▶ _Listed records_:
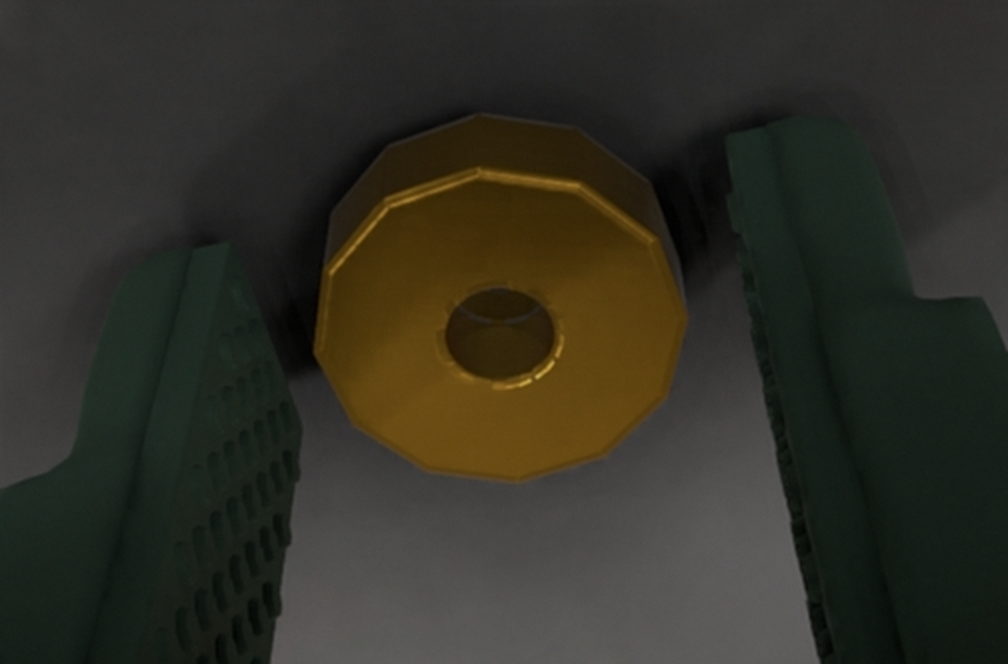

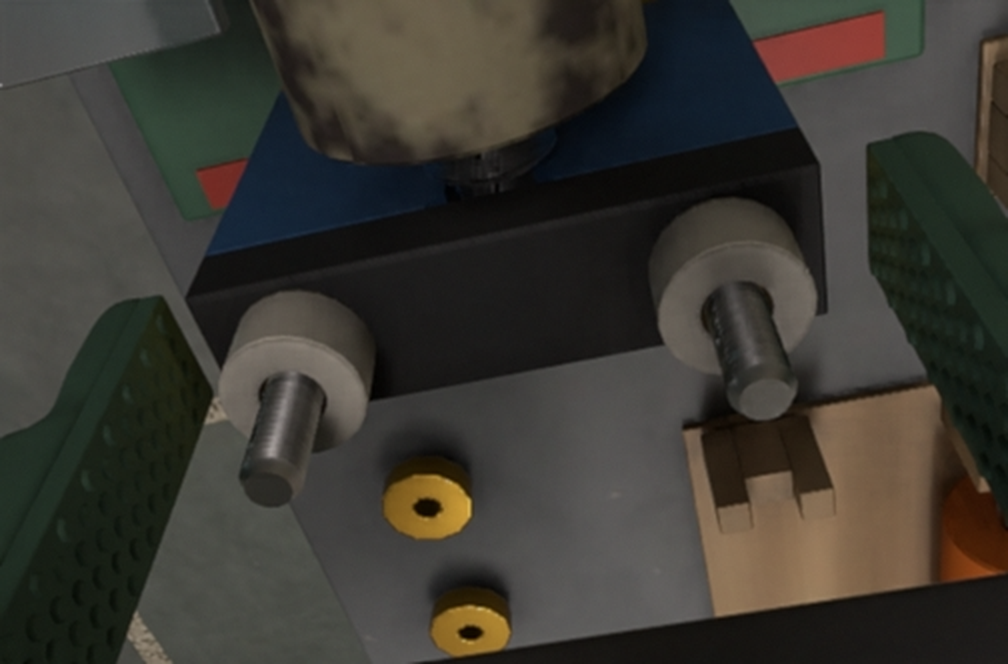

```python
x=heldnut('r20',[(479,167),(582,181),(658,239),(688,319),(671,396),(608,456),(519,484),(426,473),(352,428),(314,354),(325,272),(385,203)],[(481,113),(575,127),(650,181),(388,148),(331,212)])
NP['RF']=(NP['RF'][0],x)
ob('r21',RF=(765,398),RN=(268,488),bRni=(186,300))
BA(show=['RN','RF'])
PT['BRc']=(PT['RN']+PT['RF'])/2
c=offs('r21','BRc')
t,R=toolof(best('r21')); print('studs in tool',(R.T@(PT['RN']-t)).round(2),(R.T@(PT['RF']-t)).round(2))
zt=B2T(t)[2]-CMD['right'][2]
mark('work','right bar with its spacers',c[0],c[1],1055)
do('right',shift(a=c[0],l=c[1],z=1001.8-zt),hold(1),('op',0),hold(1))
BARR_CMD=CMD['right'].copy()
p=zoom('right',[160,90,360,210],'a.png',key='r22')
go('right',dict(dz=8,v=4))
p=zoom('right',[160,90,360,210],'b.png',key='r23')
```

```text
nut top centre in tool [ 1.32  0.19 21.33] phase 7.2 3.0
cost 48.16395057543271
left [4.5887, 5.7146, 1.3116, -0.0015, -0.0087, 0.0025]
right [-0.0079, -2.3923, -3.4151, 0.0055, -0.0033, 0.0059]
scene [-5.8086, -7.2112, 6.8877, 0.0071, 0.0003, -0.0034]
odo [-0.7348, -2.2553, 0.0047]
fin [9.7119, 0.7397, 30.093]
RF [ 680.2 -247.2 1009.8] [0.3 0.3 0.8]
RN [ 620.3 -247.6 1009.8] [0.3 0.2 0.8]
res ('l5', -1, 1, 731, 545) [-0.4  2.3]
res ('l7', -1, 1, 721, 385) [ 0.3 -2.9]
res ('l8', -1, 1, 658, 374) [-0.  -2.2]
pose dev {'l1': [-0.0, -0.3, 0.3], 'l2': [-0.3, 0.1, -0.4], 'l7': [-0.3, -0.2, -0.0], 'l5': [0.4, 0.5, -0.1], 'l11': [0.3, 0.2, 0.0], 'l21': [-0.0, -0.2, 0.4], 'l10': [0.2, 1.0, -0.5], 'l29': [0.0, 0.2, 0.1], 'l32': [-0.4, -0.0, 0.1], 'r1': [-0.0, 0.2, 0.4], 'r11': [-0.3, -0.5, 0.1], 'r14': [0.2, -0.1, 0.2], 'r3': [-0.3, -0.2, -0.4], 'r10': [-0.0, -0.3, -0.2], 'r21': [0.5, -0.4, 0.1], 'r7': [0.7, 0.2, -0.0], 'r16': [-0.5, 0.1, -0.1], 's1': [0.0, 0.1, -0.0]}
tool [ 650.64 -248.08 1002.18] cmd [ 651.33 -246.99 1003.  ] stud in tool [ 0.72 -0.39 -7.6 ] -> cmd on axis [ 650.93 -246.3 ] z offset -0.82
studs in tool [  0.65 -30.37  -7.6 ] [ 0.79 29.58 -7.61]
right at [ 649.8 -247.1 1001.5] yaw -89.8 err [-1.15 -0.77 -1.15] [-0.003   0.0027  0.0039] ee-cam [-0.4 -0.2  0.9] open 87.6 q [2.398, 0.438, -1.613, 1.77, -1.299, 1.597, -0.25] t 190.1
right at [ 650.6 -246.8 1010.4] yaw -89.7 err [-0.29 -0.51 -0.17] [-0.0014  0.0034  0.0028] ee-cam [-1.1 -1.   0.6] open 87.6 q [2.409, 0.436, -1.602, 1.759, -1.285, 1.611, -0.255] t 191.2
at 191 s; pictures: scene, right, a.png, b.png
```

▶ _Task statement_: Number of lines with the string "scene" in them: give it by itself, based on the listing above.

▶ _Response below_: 2